Given an integral $\int_{\Omega}{g(\mathbf{x})}$ with a well-posed integrand $g(\mathbf{x})$ defined on some multidimensional space $\Omega$, one can integrate it successfully with a Markov Chain Monte Carlo method, in particular using Metropolis-Hastings method. Detailed balance and ergodicity are achieved with any well-posed (samplable) integrand. Transition kernel $K(\dot{},\dot{})$ is Harris recurrent and its transition probability is known for every pair $(\mathbf{x},\mathbf{y})$. The value of the desired integral is always finite, even in presence of delta distributions in the integrand. This is given.
In the case of interest, the integrand is of a form $f(\mathbf{x})=\delta_{\mathbf{x}_0}(\mathbf{x})\dot{} g(\mathbf{x}) + h(\mathbf{x})$ and consists of a delta distribution at some unknown location $\mathbf{x}_0\in \Omega$ and some regular (well-posed) non-zero functions $g(\mathbf{x})$ and $h(\mathbf{x})$. This delta distribution cannot be sampled explicitly or using numerical optimization (given). This makes such an integrand unsamplable with random walk. 
I mollify (approximate to the identity) this delta distribution using some mollifier (normalized smooth function $\phi_\epsilon(\mathbf{x})=\epsilon^{-1}\phi\left(\frac{\mathbf{x}}{\epsilon}\right)$ with some bandwidth $\epsilon$). This leads to a tempered integrand $f_\epsilon(\mathbf{x})=\phi_\epsilon(\mathbf{x}-\mathbf{x}_0)\dot{} g(\mathbf{x})+h(\mathbf{x})$. During the integration, at every step $n$, I gradually shrink the parameter $\epsilon_n$ to zero in order to achieve $f_{\epsilon_n} \to f$ as $n \to \infty$ in spirit of serial tempering and simulated annealing. 
One cannot use parallel or serial tempering here, as the probability of the proposal to descend from a tempered mixture to the original integrand $f$ at the exact location $\mathbf{x}_0$ of the delta distribution is zero.
Thus I have two rather similar questions: 


*

*Would the integral converge to the proper value $g(\mathbf{x_0})+\int_{\Omega}{h(\mathbf{x})}$ with such scheme? 

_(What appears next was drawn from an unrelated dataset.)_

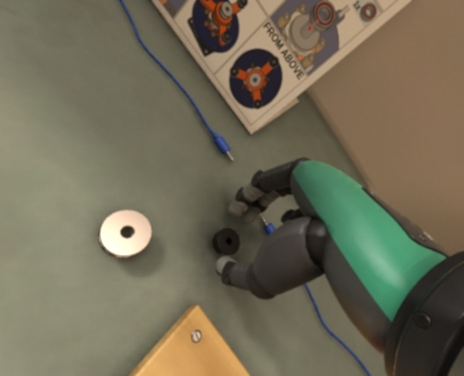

*What are the conditions for the asymptotic decrease rate of the sequence $\epsilon_n$ that guarantees the consistency of the MCMC integration? In other words, the rate that allows the integral to converge before parts of the integrand $f_{\epsilon_n}$ become unsamplable?

 A: I don't know how committed you are to decreasing epsilon at every step; doing so makes theory a bit harder, at least for me. In any case, as your second question suggests, the answer is that everything should work out fine if you're a little bit careful; checking that you're being careful depends on the values of g,h  and your space.
If you're willing to decrease epsilon by a factor of two at certain steps T(1), T(2), ... then the answers become:
1) Yes, if T(i) grows sufficiently quickly
2) There are many answers, depending on what you know! Bremaud's undergraduate text on Markov chains and such gives a proof that simulated annealing works which should be almost exactly what you want here. Essentially, within each epoch $T(i+1) - T(i)$, you should be able to guarantee mixing of your Markov chain to the extent that your integral is within some error $\epsilon(i)$ of the integral of $f_{\epsilon(i)}$ with probability at least e.g. $1 - i^{-2}$. Furthermore, you should be able to guarantee that the integral of $f_{\epsilon(i)}$ is within $\delta(i)$ of the integral of $f$. 
As long as $\epsilon(i)$ and $\delta(i)$ go to 0, and $T(i+1) - T(i)$ is sufficiently large for these conditions to hold, you will have convergence.
Of course, in real life, this requires knowledge of e.g. the spikiness of $f_{\epsilon}$ as well as good information about the convergence of your underlying chain.